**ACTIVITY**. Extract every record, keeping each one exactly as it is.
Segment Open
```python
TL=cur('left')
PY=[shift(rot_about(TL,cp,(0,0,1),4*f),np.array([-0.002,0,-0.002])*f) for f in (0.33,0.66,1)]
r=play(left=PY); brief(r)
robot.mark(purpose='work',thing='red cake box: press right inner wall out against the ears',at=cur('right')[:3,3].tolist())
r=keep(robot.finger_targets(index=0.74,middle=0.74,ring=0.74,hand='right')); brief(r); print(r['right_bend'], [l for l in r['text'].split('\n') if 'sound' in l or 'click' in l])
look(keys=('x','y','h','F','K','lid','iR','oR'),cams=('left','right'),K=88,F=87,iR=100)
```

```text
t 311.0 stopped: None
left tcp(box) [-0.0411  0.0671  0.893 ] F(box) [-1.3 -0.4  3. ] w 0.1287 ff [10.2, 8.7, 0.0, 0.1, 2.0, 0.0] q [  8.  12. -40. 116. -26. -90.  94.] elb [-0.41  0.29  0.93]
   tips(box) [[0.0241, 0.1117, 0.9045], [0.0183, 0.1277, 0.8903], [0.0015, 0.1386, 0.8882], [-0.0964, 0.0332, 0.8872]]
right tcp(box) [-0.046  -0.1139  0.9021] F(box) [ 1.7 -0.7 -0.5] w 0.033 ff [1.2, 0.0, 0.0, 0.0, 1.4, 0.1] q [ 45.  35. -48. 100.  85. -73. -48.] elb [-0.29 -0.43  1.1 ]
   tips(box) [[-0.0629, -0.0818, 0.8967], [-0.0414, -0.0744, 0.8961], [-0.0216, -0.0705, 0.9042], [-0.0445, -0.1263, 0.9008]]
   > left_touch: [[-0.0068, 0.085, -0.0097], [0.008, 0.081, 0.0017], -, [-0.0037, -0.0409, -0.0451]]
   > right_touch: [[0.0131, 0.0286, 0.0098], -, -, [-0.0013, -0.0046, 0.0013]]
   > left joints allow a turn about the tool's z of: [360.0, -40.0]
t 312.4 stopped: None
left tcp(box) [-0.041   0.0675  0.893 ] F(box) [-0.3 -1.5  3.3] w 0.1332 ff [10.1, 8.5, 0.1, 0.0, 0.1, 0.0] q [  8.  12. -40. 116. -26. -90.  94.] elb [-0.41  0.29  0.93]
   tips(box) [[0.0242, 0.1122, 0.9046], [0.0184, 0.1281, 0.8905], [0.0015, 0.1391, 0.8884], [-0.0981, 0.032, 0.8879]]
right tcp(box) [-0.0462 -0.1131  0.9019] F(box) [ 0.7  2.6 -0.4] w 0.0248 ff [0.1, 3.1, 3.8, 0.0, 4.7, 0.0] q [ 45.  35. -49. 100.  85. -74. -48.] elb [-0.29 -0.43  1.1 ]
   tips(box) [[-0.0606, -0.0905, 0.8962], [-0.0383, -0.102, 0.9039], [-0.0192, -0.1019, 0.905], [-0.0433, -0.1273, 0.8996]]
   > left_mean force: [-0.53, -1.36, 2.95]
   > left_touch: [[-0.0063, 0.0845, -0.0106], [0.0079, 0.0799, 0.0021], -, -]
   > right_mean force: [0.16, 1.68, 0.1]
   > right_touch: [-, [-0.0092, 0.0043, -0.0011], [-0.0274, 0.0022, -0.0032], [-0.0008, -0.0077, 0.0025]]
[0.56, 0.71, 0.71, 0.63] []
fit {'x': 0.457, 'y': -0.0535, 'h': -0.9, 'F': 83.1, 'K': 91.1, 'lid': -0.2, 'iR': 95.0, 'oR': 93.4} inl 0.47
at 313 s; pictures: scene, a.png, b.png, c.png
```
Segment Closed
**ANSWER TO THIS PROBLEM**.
```python
TL=cur('left')
PY=[shift(rot_about(TL,cp,(0,0,1),4*f),np.array([-0.002,0,-0.002])*f) for f in (0.33,0.66,1)]
r=play(left=PY); brief(r)
robot.mark(purpose='work',thing='red cake box: press right inner wall out against the ears',at=cur('right')[:3,3].tolist())
r=keep(robot.finger_targets(index=0.74,middle=0.74,ring=0.74,hand='right')); brief(r); print(r['right_bend'], [l for l in r['text'].split('\n') if 'sound' in l or 'click' in l])
look(keys=('x','y','h','F','K','lid','iR','oR'),cams=('left','right'),K=88,F=87,iR=100)
```

```text
t 311.0 stopped: None
left tcp(box) [-0.0411  0.0671  0.893 ] F(box) [-1.3 -0.4  3. ] w 0.1287 ff [10.2, 8.7, 0.0, 0.1, 2.0, 0.0] q [  8.  12. -40. 116. -26. -90.  94.] elb [-0.41  0.29  0.93]
   tips(box) [[0.0241, 0.1117, 0.9045], [0.0183, 0.1277, 0.8903], [0.0015, 0.1386, 0.8882], [-0.0964, 0.0332, 0.8872]]
right tcp(box) [-0.046  -0.1139  0.9021] F(box) [ 1.7 -0.7 -0.5] w 0.033 ff [1.2, 0.0, 0.0, 0.0, 1.4, 0.1] q [ 45.  35. -48. 100.  85. -73. -48.] elb [-0.29 -0.43  1.1 ]
   tips(box) [[-0.0629, -0.0818, 0.8967], [-0.0414, -0.0744, 0.8961], [-0.0216, -0.0705, 0.9042], [-0.0445, -0.1263, 0.9008]]
   > left_touch: [[-0.0068, 0.085, -0.0097], [0.008, 0.081, 0.0017], -, [-0.0037, -0.0409, -0.0451]]
   > right_touch: [[0.0131, 0.0286, 0.0098], -, -, [-0.0013, -0.0046, 0.0013]]
   > left joints allow a turn about the tool's z of: [360.0, -40.0]
t 312.4 stopped: None
left tcp(box) [-0.041   0.0675  0.893 ] F(box) [-0.3 -1.5  3.3] w 0.1332 ff [10.1, 8.5, 0.1, 0.0, 0.1, 0.0] q [  8.  12. -40. 116. -26. -90.  94.] elb [-0.41  0.29  0.93]
   tips(box) [[0.0242, 0.1122, 0.9046], [0.0184, 0.1281, 0.8905], [0.0015, 0.1391, 0.8884], [-0.0981, 0.032, 0.8879]]
right tcp(box) [-0.0462 -0.1131  0.9019] F(box) [ 0.7  2.6 -0.4] w 0.0248 ff [0.1, 3.1, 3.8, 0.0, 4.7, 0.0] q [ 45.  35. -49. 100.  85. -74. -48.] elb [-0.29 -0.43  1.1 ]
   tips(box) [[-0.0606, -0.0905, 0.8962], [-0.0383, -0.102, 0.9039], [-0.0192, -0.1019, 0.905], [-0.0433, -0.1273, 0.8996]]
   > left_mean force: [-0.53, -1.36, 2.95]
   > left_touch: [[-0.0063, 0.0845, -0.0106], [0.0079, 0.0799, 0.0021], -, -]
   > right_mean force: [0.16, 1.68, 0.1]
   > right_touch: [-, [-0.0092, 0.0043, -0.0011], [-0.0274, 0.0022, -0.0032], [-0.0008, -0.0077, 0.0025]]
[0.56, 0.71, 0.71, 0.63] []
fit {'x': 0.457, 'y': -0.0535, 'h': -0.9, 'F': 83.1, 'K': 91.1, 'lid': -0.2, 'iR': 95.0, 'oR': 93.4} inl 0.47
at 313 s; pictures: scene, a.png, b.png, c.png
```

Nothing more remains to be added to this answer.